Researchers at the Jean-Pierre Ebel Institute of Structural Biology (IBS, a CEA-CNRS-Joseph Fourier University of Grenoble joint-run institute) and the ESRF (European Synchrotron Radiation Facility, Grenoble) have joined forces with UK and German teams to successfully engineer a new fluorescent protein derived from GFP (green fluorescent protein). This protein, named Iris-FP, should make it possible to track the spatiotemporal dynamics of proteins using ultra-high-resolution optical microscopy. These findings open up exciting prospects in nanoscopy[1] and biophotonics[2] . The results have just been published in online by the journal Proceedings of the National Academy of Sciences (PNAS).
Over the last couple of years, nanoscopy has emerged into a rapidly-expanding technology in microscopy that allows imaging at spatial resolutions at down to just a few dozen nanometres, thus going far beyond the capabilities of traditional microscopy techniques.
One set of nanoscopy technologies is based on exploiting new fluorescent proteins derived from the natural GFP protein, whose fluorescence can be controllably modulated. The potential rewards of improving on this principle have prompted many structural biology research teams to attempt to engineer new-generation fluorescent proteins. Some of these proteins possess the property of being photoswitchable, i.e. they can be switched 'on' or switched 'off' on demand. Others are capable of photoconversion, which means they can be made to change colour controllably by exciting them with laser light.
The PNAS study reports that the research team developed a new protein, named Iris-FP, that combines both these properties. They employed the X-ray facilities at the ESRF to determine the Iris-FP's atomic structure and characterize each of its light-emitting states.
Iris-FP is a highly versatile highlighter that promises to take the capabilities of microscopy even further. By genetically fusing Iris-FP to a protein of interest, scientists will be able to dynamically track the protein's movements within the cell at unprecedented spatial and temporal resolution.
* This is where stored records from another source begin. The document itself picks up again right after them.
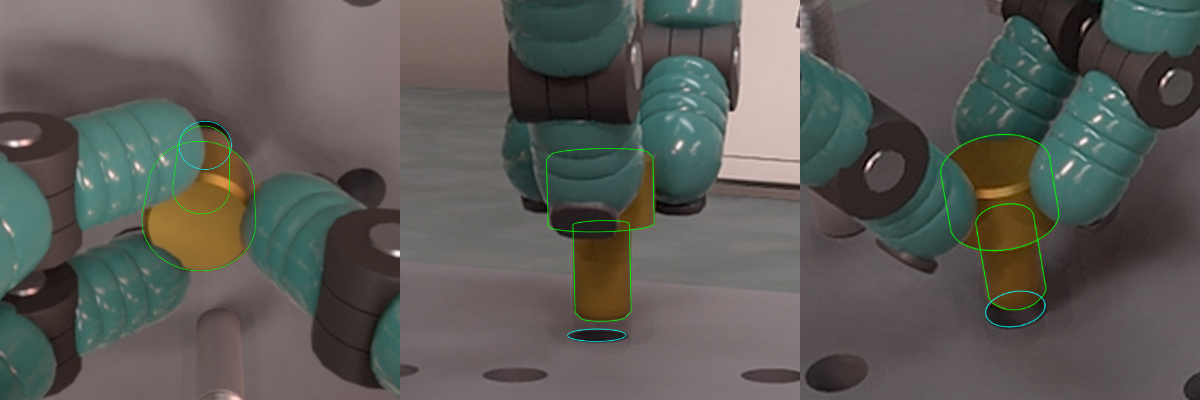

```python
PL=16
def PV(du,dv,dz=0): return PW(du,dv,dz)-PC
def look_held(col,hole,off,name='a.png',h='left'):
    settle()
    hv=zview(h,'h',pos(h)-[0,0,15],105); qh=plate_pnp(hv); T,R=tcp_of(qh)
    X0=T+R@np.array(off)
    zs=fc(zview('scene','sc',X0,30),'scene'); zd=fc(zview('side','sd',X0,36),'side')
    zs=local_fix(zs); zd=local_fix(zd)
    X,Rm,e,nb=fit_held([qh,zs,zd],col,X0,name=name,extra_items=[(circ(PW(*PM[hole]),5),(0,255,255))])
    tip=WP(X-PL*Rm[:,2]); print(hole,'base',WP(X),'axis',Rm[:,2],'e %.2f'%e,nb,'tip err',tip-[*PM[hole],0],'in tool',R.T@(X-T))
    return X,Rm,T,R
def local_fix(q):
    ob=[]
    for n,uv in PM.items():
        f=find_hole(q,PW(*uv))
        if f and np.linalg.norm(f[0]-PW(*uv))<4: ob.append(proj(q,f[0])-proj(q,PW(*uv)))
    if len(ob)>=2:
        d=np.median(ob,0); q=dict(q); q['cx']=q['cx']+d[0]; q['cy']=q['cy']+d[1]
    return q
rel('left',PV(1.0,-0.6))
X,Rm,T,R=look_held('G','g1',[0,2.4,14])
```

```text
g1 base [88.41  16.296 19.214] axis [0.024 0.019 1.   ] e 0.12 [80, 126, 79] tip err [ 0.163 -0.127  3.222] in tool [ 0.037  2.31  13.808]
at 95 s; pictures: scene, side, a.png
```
Besides microscopy, the development of new fluorescent probes raises exciting prospects for nanotechnology. Potentially-pioneering future applications would include the engineering of high-density mass storage media that exploit colour changes in the crystals of these proteins. This would pave the way to storing high volumes of data in a nanometric-sized structure.
[1]Nanoscopy: optical microscopy techniques that make it possible to observe nanoparticles or nano-objects
[2]Biophotonics: the science and technology of using visible, ultra-violet, infrared and even X-ray light emissions to analyze or modulate biological structures
Virgile Adam, Mickaël Lelimousin, Susan Boehme, Guillaume Desfonds, Karin Nienhaus, Martin J. Field, Joerg Wiedenmann, Sean McSweeney, G. Ulrich Nienhaus, and Dominique Bourgeois. Structural characterization of IrisFP, an optical highlighter undergoing multiple photo-induced transformations.Proceedings of the National Academy of Sciences online the 14th of november 2008.